Neuritis is undoubtedly worth investigating, but it requires us to believe that nerve axons are routinely inflamed for no apparent reason, which doesn’t seem much different than the theory it is supposed to replace. The evidence cited to support it is just as limited as the evidence for trigger points, if not more so (just a few papers, all from the authors themselves, or their research colleagues).

The proposal of “referred pain and tenderness” from deeper tissues with unspecified troubles and/or “altered central nociceptive mechanisms” is imprecise. We know that these mechanisms probably exist, but there is not a jot of evidence that they have anything to do with the subjective experience of “muscle pain.” This is just a proposal to look somewhere other than the integrated hypothesis.

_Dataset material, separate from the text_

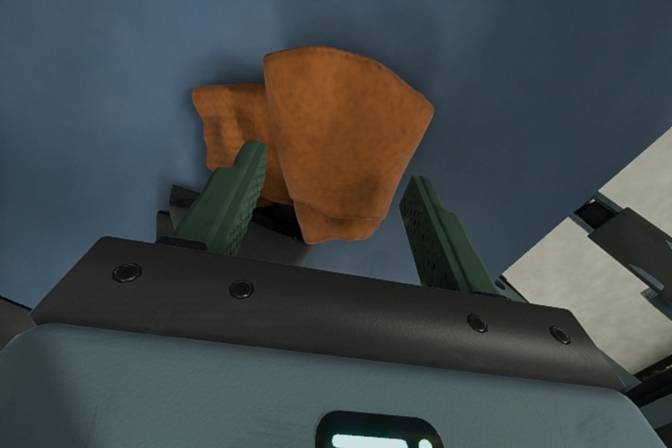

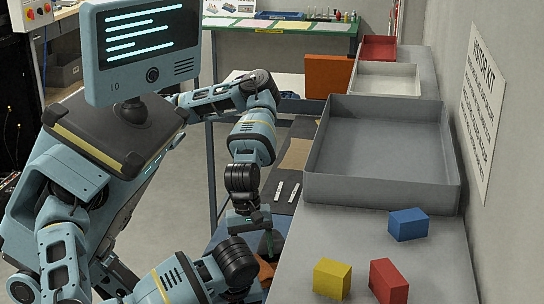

This paper is an abridged version of a much more detailed argument laid out in a chapter of an extremely expensive textbook: see Quintner.

~ Paul Ingraham

original abstract Abstracts here may not perfectly match originals, for a variety of technical and practical reasons. Some abstacts are truncated for my purposes here, if they are particularly long-winded and unhelpful. I occasionally add clarifying notes. And I make some minor corrections.

The theory of myofascial pain syndrome (MPS) caused by trigger points (TrPs) seeks to explain the phenomena of muscle pain and tenderness in the absence of evidence for local nociception. Although it lacks external validity, many practitioners have uncritically accepted the diagnosis of MPS and its system of treatment. Furthermore, rheumatologists have implicated TrPs in the pathogenesis of chronic widespread pain (FM syndrome). We have critically examined the evidence for the existence of myofascial TrPs as putative pathological entities and for the vicious cycles that are said to maintain them. We find that both are inventions that have no scientific basis, whether from experimental approaches that interrogate the suspect tissue or empirical approaches that assess the outcome of treatments predicated on presumed pathology. Therefore, the theory of MPS caused by TrPs has been refuted. This is not to deny the existence of the clinical phenomena themselves, for which scientifically sound and logically plausible explanations based on known neurophysiological phenomena can be advanced.